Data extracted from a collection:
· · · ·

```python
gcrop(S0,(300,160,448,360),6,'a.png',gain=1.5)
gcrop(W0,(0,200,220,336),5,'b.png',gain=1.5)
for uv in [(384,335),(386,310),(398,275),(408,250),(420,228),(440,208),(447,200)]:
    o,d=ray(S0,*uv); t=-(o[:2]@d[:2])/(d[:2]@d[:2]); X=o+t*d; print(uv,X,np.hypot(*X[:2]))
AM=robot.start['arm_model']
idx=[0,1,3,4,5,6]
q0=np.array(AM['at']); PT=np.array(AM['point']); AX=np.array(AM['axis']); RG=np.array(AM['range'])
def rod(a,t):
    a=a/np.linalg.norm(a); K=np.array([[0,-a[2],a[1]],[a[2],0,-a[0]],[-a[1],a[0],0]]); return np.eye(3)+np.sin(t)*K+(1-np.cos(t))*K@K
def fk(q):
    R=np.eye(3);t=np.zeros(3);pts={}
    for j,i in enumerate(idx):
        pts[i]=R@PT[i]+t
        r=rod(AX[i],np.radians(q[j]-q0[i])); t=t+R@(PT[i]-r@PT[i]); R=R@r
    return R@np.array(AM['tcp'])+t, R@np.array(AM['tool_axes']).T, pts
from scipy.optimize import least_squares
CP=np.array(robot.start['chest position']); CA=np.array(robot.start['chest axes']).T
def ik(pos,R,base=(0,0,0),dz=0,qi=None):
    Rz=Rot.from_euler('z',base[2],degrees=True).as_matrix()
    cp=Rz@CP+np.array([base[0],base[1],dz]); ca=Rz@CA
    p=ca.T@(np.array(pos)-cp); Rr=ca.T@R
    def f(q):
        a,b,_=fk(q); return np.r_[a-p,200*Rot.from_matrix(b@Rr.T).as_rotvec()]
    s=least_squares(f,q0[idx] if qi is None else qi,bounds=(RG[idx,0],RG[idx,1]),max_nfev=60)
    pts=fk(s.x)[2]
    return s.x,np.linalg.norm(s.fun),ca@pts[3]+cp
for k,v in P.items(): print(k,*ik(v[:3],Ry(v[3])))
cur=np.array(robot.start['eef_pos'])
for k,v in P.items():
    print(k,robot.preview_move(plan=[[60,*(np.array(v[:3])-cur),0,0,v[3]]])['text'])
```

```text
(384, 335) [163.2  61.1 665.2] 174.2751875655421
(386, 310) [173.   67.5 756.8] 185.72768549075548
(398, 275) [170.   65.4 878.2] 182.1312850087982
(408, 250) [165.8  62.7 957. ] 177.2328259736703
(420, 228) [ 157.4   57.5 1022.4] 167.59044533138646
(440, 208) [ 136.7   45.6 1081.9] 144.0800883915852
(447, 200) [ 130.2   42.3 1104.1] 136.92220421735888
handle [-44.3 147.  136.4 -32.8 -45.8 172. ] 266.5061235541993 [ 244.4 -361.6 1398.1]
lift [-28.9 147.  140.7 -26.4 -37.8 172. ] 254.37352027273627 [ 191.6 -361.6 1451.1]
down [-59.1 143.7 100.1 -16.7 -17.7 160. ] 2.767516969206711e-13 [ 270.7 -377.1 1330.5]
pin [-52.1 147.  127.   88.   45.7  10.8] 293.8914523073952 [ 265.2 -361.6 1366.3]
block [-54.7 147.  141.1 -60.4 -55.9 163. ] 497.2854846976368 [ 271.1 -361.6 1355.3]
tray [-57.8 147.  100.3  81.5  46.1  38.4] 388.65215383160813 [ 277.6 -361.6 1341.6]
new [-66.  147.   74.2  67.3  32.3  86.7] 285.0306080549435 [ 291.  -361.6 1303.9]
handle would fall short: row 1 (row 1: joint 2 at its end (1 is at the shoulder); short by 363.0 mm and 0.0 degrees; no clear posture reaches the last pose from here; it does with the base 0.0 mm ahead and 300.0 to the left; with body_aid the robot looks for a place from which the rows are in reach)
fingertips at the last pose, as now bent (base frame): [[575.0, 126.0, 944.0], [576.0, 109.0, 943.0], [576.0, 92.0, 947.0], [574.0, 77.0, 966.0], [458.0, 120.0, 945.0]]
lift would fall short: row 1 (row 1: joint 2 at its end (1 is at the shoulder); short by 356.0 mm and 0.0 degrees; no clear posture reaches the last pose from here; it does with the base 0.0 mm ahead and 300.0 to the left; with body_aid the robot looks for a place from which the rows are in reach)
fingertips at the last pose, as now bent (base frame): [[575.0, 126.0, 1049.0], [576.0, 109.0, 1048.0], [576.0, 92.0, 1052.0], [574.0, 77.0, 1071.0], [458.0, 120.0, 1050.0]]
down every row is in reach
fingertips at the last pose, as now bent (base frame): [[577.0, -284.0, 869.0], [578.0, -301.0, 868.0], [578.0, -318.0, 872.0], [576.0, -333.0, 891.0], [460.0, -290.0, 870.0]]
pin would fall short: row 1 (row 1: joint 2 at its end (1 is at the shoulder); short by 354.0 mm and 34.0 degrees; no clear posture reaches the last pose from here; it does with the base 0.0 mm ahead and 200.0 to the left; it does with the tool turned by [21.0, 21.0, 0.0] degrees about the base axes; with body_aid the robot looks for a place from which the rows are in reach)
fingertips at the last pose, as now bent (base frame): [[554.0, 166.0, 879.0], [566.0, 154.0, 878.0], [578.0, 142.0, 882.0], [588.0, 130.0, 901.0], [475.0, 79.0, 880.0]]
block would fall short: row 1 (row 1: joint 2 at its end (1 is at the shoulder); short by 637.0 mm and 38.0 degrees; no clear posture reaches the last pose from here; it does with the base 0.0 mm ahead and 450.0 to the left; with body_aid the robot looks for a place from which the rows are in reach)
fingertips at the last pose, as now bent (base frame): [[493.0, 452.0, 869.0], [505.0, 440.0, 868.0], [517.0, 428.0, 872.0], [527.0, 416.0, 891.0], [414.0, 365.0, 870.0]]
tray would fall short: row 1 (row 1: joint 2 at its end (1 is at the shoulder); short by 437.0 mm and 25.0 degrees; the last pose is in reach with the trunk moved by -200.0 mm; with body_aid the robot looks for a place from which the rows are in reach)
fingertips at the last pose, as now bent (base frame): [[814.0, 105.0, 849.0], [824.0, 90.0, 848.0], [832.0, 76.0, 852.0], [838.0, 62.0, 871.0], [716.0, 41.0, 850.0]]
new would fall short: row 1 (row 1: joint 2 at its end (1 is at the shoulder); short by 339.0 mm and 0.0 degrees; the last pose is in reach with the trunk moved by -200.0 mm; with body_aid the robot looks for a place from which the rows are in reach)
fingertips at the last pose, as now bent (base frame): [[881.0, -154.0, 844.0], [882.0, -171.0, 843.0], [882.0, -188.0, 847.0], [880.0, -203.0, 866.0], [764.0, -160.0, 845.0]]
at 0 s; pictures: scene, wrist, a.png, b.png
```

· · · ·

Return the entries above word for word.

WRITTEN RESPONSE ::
```python
gcrop(S0,(300,160,448,360),6,'a.png',gain=1.5)
gcrop(W0,(0,200,220,336),5,'b.png',gain=1.5)
for uv in [(384,335),(386,310),(398,275),(408,250),(420,228),(440,208),(447,200)]:
    o,d=ray(S0,*uv); t=-(o[:2]@d[:2])/(d[:2]@d[:2]); X=o+t*d; print(uv,X,np.hypot(*X[:2]))
AM=robot.start['arm_model']
idx=[0,1,3,4,5,6]
q0=np.array(AM['at']); PT=np.array(AM['point']); AX=np.array(AM['axis']); RG=np.array(AM['range'])
def rod(a,t):
    a=a/np.linalg.norm(a); K=np.array([[0,-a[2],a[1]],[a[2],0,-a[0]],[-a[1],a[0],0]]); return np.eye(3)+np.sin(t)*K+(1-np.cos(t))*K@K
def fk(q):
    R=np.eye(3);t=np.zeros(3);pts={}
    for j,i in enumerate(idx):
        pts[i]=R@PT[i]+t
        r=rod(AX[i],np.radians(q[j]-q0[i])); t=t+R@(PT[i]-r@PT[i]); R=R@r
    return R@np.array(AM['tcp'])+t, R@np.array(AM['tool_axes']).T, pts
from scipy.optimize import least_squares
CP=np.array(robot.start['chest position']); CA=np.array(robot.start['chest axes']).T
def ik(pos,R,base=(0,0,0),dz=0,qi=None):
    Rz=Rot.from_euler('z',base[2],degrees=True).as_matrix()
    cp=Rz@CP+np.array([base[0],base[1],dz]); ca=Rz@CA
    p=ca.T@(np.array(pos)-cp); Rr=ca.T@R
    def f(q):
        a,b,_=fk(q); return np.r_[a-p,200*Rot.from_matrix(b@Rr.T).as_rotvec()]
    s=least_squares(f,q0[idx] if qi is None else qi,bounds=(RG[idx,0],RG[idx,1]),max_nfev=60)
    pts=fk(s.x)[2]
    return s.x,np.linalg.norm(s.fun),ca@pts[3]+cp
for k,v in P.items(): print(k,*ik(v[:3],Ry(v[3])))
cur=np.array(robot.start['eef_pos'])
for k,v in P.items():
    print(k,robot.preview_move(plan=[[60,*(np.array(v[:3])-cur),0,0,v[3]]])['text'])
```

```text
(384, 335) [163.2  61.1 665.2] 174.2751875655421
(386, 310) [173.   67.5 756.8] 185.72768549075548
(398, 275) [170.   65.4 878.2] 182.1312850087982
(408, 250) [165.8  62.7 957. ] 177.2328259736703
(420, 228) [ 157.4   57.5 1022.4] 167.59044533138646
(440, 208) [ 136.7   45.6 1081.9] 144.0800883915852
(447, 200) [ 130.2   42.3 1104.1] 136.92220421735888
handle [-44.3 147.  136.4 -32.8 -45.8 172. ] 266.5061235541993 [ 244.4 -361.6 1398.1]
lift [-28.9 147.  140.7 -26.4 -37.8 172. ] 254.37352027273627 [ 191.6 -361.6 1451.1]
down [-59.1 143.7 100.1 -16.7 -17.7 160. ] 2.767516969206711e-13 [ 270.7 -377.1 1330.5]
pin [-52.1 147.  127.   88.   45.7  10.8] 293.8914523073952 [ 265.2 -361.6 1366.3]
block [-54.7 147.  141.1 -60.4 -55.9 163. ] 497.2854846976368 [ 271.1 -361.6 1355.3]
tray [-57.8 147.  100.3  81.5  46.1  38.4] 388.65215383160813 [ 277.6 -361.6 1341.6]
new [-66.  147.   74.2  67.3  32.3  86.7] 285.0306080549435 [ 291.  -361.6 1303.9]
handle would fall short: row 1 (row 1: joint 2 at its end (1 is at the shoulder); short by 363.0 mm and 0.0 degrees; no clear posture reaches the last pose from here; it does with the base 0.0 mm ahead and 300.0 to the left; with body_aid the robot looks for a place from which the rows are in reach)
fingertips at the last pose, as now bent (base frame): [[575.0, 126.0, 944.0], [576.0, 109.0, 943.0], [576.0, 92.0, 947.0], [574.0, 77.0, 966.0], [458.0, 120.0, 945.0]]
lift would fall short: row 1 (row 1: joint 2 at its end (1 is at the shoulder); short by 356.0 mm and 0.0 degrees; no clear posture reaches the last pose from here; it does with the base 0.0 mm ahead and 300.0 to the left; with body_aid the robot looks for a place from which the rows are in reach)
fingertips at the last pose, as now bent (base frame): [[575.0, 126.0, 1049.0], [576.0, 109.0, 1048.0], [576.0, 92.0, 1052.0], [574.0, 77.0, 1071.0], [458.0, 120.0, 1050.0]]
down every row is in reach
fingertips at the last pose, as now bent (base frame): [[577.0, -284.0, 869.0], [578.0, -301.0, 868.0], [578.0, -318.0, 872.0], [576.0, -333.0, 891.0], [460.0, -290.0, 870.0]]
pin would fall short: row 1 (row 1: joint 2 at its end (1 is at the shoulder); short by 354.0 mm and 34.0 degrees; no clear posture reaches the last pose from here; it does with the base 0.0 mm ahead and 200.0 to the left; it does with the tool turned by [21.0, 21.0, 0.0] degrees about the base axes; with body_aid the robot looks for a place from which the rows are in reach)
fingertips at the last pose, as now bent (base frame): [[554.0, 166.0, 879.0], [566.0, 154.0, 878.0], [578.0, 142.0, 882.0], [588.0, 130.0, 901.0], [475.0, 79.0, 880.0]]
block would fall short: row 1 (row 1: joint 2 at its end (1 is at the shoulder); short by 637.0 mm and 38.0 degrees; no clear posture reaches the last pose from here; it does with the base 0.0 mm ahead and 450.0 to the left; with body_aid the robot looks for a place from which the rows are in reach)
fingertips at the last pose, as now bent (base frame): [[493.0, 452.0, 869.0], [505.0, 440.0, 868.0], [517.0, 428.0, 872.0], [527.0, 416.0, 891.0], [414.0, 365.0, 870.0]]
tray would fall short: row 1 (row 1: joint 2 at its end (1 is at the shoulder); short by 437.0 mm and 25.0 degrees; the last pose is in reach with the trunk moved by -200.0 mm; with body_aid the robot looks for a place from which the rows are in reach)
fingertips at the last pose, as now bent (base frame): [[814.0, 105.0, 849.0], [824.0, 90.0, 848.0], [832.0, 76.0, 852.0], [838.0, 62.0, 871.0], [716.0, 41.0, 850.0]]
new would fall short: row 1 (row 1: joint 2 at its end (1 is at the shoulder); short by 339.0 mm and 0.0 degrees; the last pose is in reach with the trunk moved by -200.0 mm; with body_aid the robot looks for a place from which the rows are in reach)
fingertips at the last pose, as now bent (base frame): [[881.0, -154.0, 844.0], [882.0, -171.0, 843.0], [882.0, -188.0, 847.0], [880.0, -203.0, 866.0], [764.0, -160.0, 845.0]]
at 0 s; pictures: scene, wrist, a.png, b.png
```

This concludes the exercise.